Updated: Oct 3, 2020

Ever heard this: No one is going to read your dissertation outside of your committee.


Or this: No one cares about your research...but you.


These may be extremes, but some part of both statements is true.


At the core of this rests the realization that completing a PhD is an isolating and lonely task.


During this lonely time in your life, impostor syndrome can easily set-in...along with depression, anxiety, and a whole host of other mental and even physical issues.


The PhD can easily consume you.


This all-consuming nature causes immense guilt when you are not actively spending time with it. All the same, the all-consuming nature of your family causes immense guilt when you are not spending time with them.
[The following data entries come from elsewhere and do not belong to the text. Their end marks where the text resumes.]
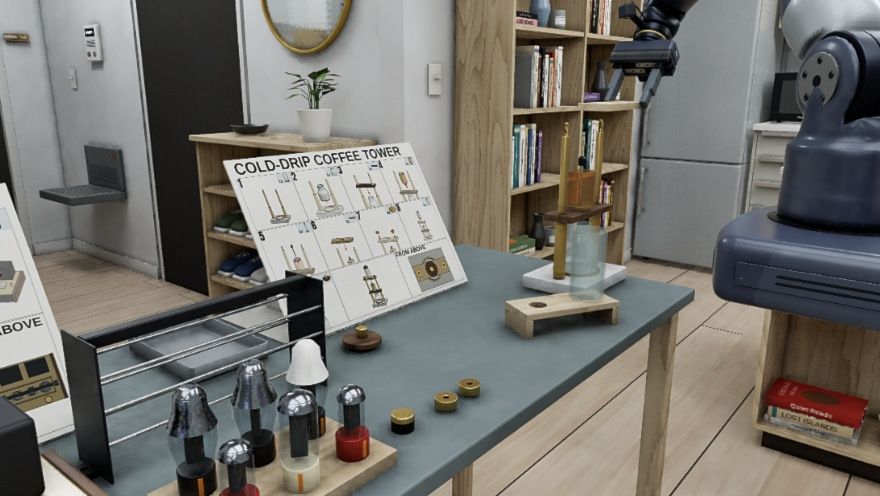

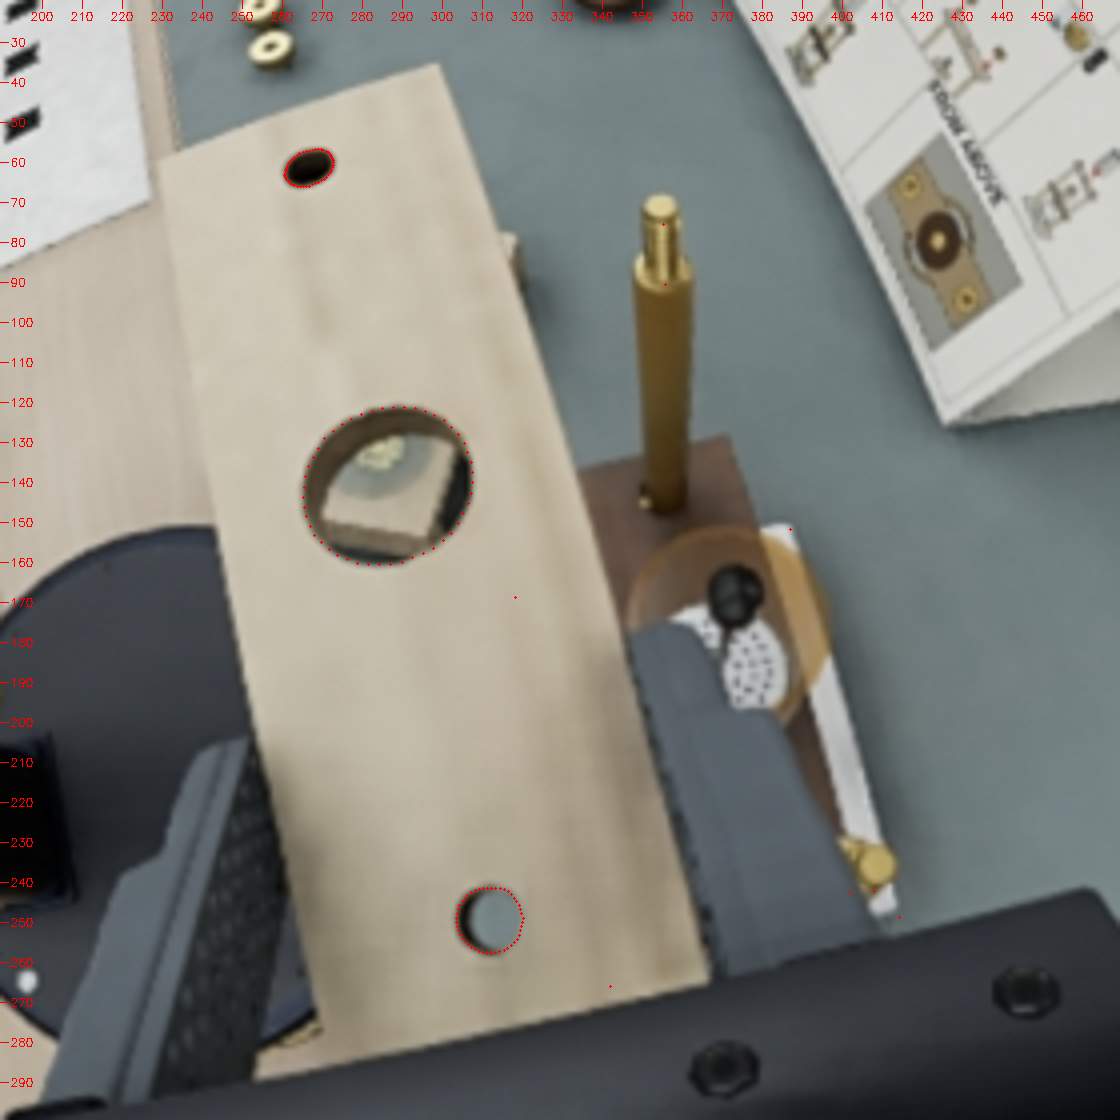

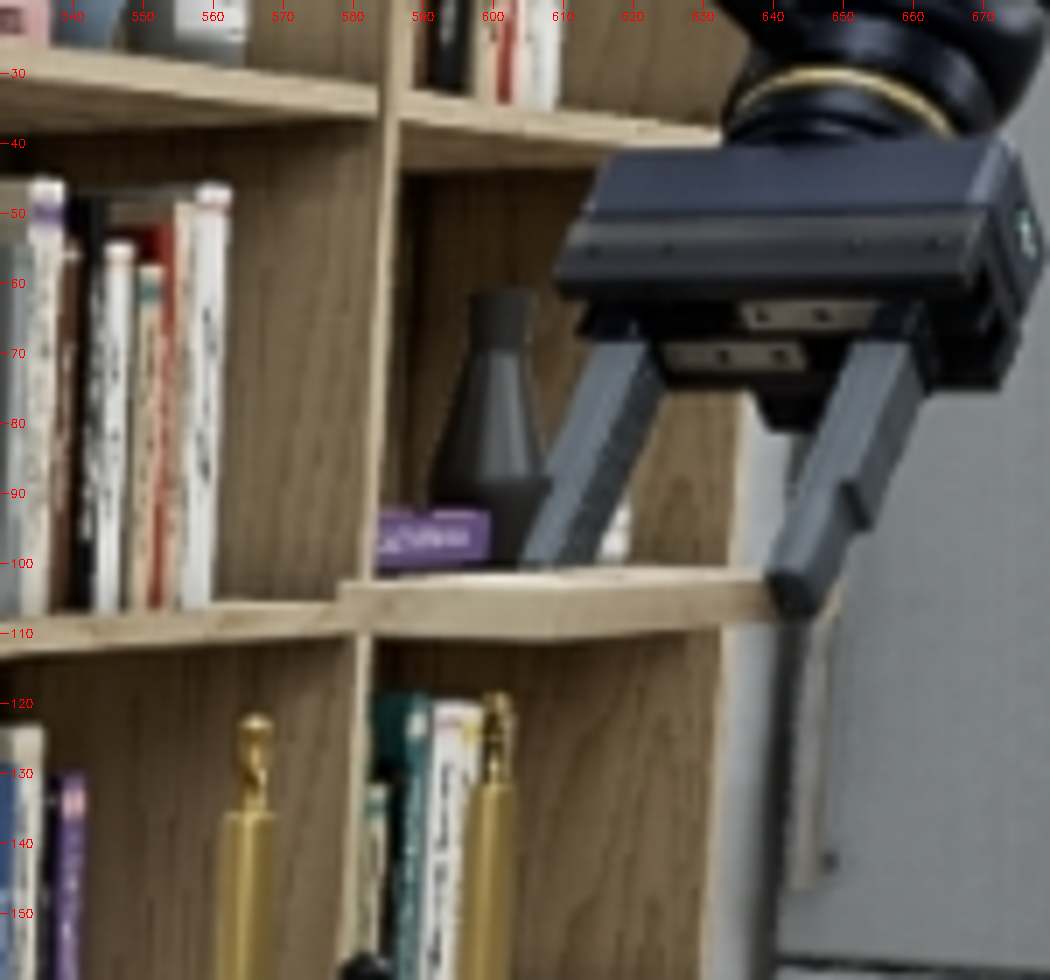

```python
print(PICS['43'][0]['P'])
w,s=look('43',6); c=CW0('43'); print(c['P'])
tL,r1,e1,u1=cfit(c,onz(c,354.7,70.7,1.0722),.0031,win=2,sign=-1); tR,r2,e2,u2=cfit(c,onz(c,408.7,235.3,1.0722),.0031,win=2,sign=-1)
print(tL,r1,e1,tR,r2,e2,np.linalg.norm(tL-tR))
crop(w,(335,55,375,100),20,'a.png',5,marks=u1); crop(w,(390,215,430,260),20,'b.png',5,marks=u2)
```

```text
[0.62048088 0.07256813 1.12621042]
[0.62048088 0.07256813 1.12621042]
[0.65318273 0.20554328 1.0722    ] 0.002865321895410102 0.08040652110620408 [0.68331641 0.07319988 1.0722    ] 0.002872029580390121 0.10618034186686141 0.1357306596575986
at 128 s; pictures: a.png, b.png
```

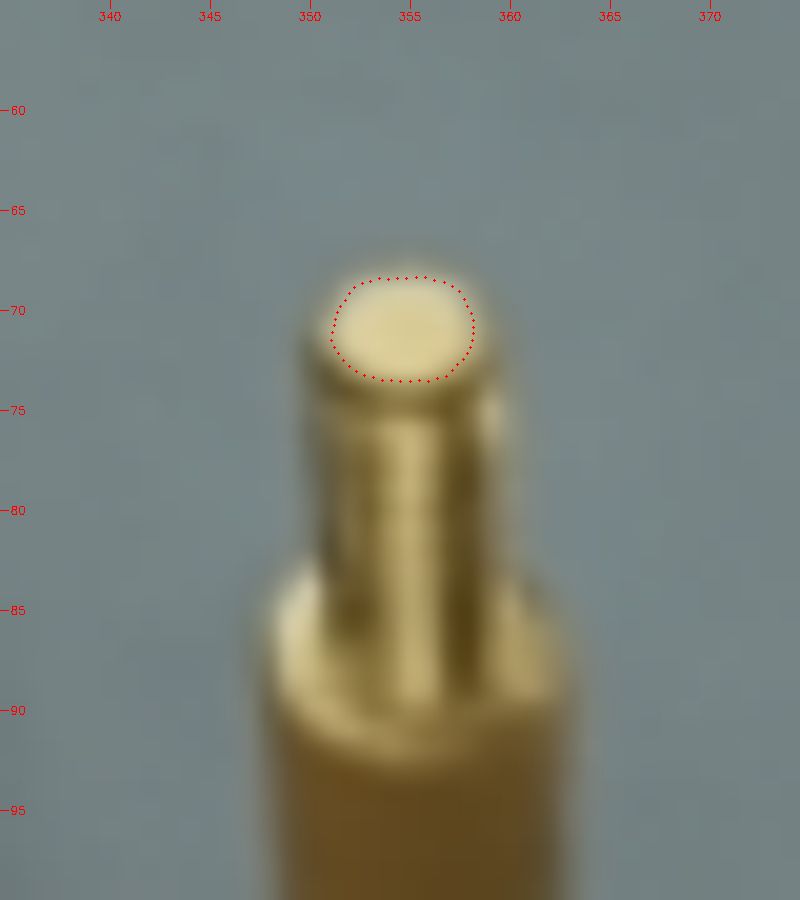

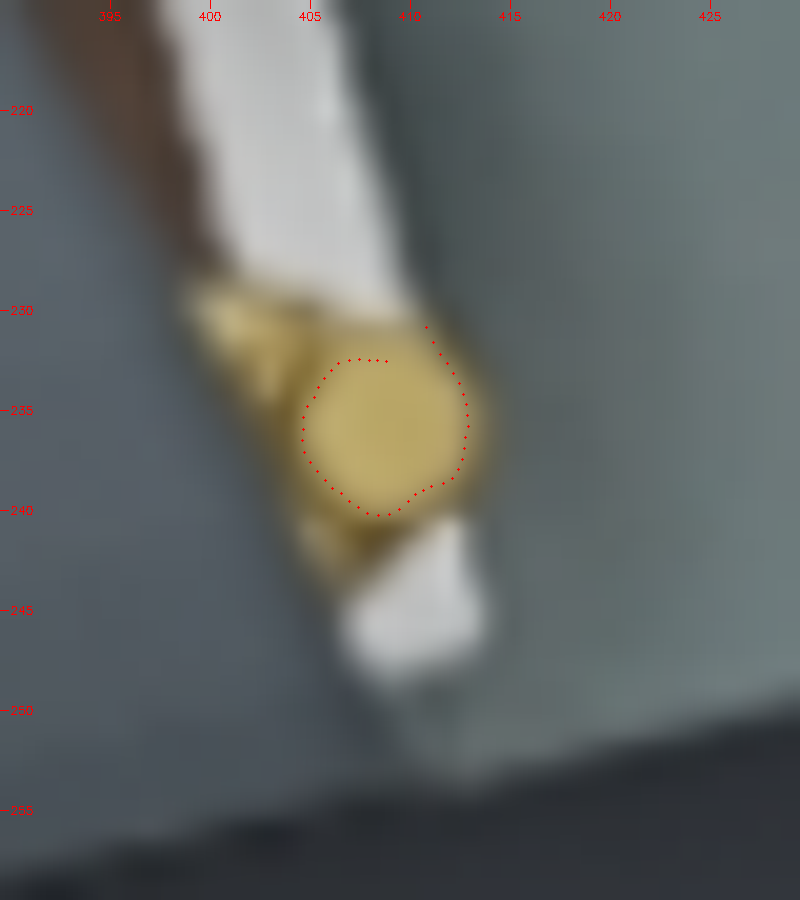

In order to not let that happen, I suggest involving your family in the process. Whether they are a spouse and kids, or parents, aunts and uncles...or even roommates...here are 3 tips to involve your family while working on a PhD.


1. Contracts


In my last blog, I mention forming a contract with your family. While this might seem strange, forming a contract shows your family the seriousness of the time commitment. It is a way to communicate to them the types of things you need to be doing and the space you need to do it.


Your family is not going to understand what you are going through and how they can best serve you unless you tell them. A contract will help with that.


On the family end, this contract gives you--as a family--a way to ensure that you are spending time with them, and they are spending time with you.


One of the biggest concerns of a PhD student with a family is that they are going to ignore their family. The contract will help bring balance to that.


I Didn't Have a Contract


Don't follow my example. When I came up with this contract idea, I thought that communicating my research schedule was enough. I was wrong.


Had I developed a contract with my wife, some of the time that I intentionally set aside for family would have been much more meaningful. Since I never adequately communicated my intentions to her, she filled my free time with tasks for the rest of the family that I didn't know about. We spent less time together than I anticipated because she assumed that I would be consumed by the PhD.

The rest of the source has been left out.